After yesterday’s SNB surprise monetary policy decision, major forex brokers around the world are having serious solvency issues. Unfortunately, bad trades coupled with 100:1 leverage became a recipe for disaster as client accounts went negative and now owe money that they probably can’t pay back. The largest and most well-known broker in the United States, $FXCM, is amongst this crowd and good for them. I have absolutely no love for $FXCM. While I don’t make broker recommendation, I discourage any trader who asks me about $FXCM from opening an account with them. I have firsthand experience and I know they are a piss poor operation.

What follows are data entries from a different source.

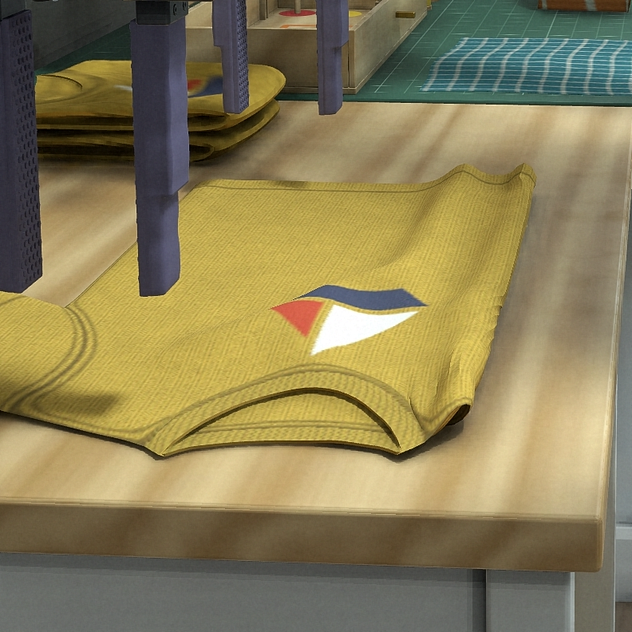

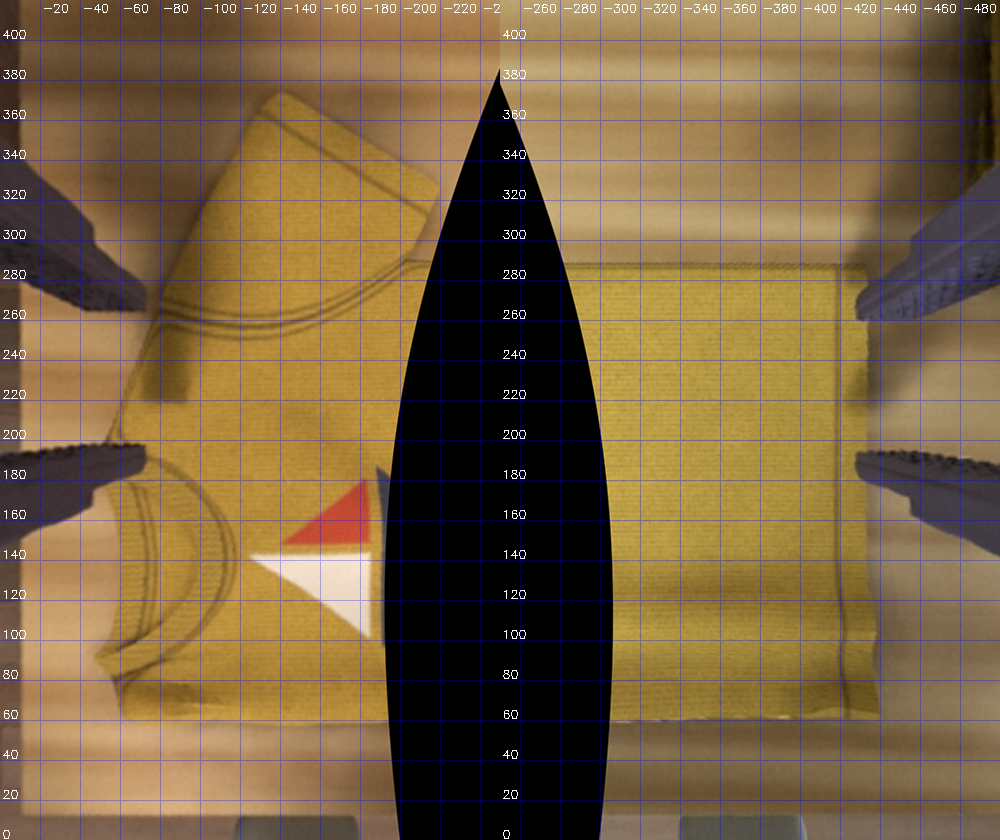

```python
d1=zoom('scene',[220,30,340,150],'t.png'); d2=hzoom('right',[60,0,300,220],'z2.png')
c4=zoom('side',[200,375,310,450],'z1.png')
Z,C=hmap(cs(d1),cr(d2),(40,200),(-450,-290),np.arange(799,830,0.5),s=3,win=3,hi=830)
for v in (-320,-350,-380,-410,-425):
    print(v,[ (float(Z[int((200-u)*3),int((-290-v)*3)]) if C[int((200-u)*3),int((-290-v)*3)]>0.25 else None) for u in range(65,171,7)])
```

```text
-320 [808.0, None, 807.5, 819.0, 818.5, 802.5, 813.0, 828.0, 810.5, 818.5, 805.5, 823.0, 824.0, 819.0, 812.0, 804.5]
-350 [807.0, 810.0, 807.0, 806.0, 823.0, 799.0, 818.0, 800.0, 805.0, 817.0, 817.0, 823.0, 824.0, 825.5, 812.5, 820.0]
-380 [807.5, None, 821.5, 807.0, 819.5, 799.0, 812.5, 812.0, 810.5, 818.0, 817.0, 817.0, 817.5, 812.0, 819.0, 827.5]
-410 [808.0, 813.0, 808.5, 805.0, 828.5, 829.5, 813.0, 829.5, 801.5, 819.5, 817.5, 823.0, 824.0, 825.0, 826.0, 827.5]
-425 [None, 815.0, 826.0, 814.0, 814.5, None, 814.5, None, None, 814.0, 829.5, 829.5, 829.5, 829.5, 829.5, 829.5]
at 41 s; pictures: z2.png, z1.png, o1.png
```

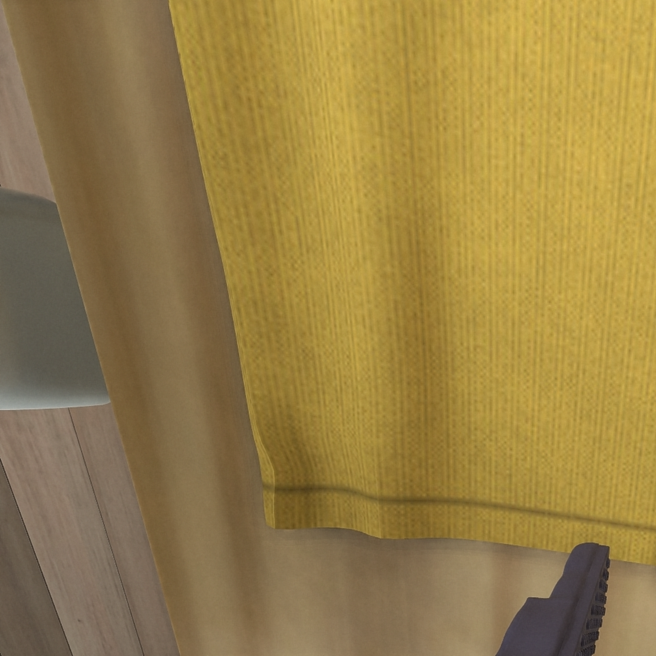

brokerBut the hardest thing for a forex trader, besides trading strategy and consistent execution, is finding a good broker. A good broker is crucial for the success of all traders. I have had to do it 4 times in my 8 years trading forex. Knowing how hard it is, I decided to document my process the last time I switched brokers to help other traders find one that met their trading style criteria. In light of the eventual closing of some brokers due to the SNB surprise, I am reposting the article here in hopes of guiding traders to the decent forex brokers out there.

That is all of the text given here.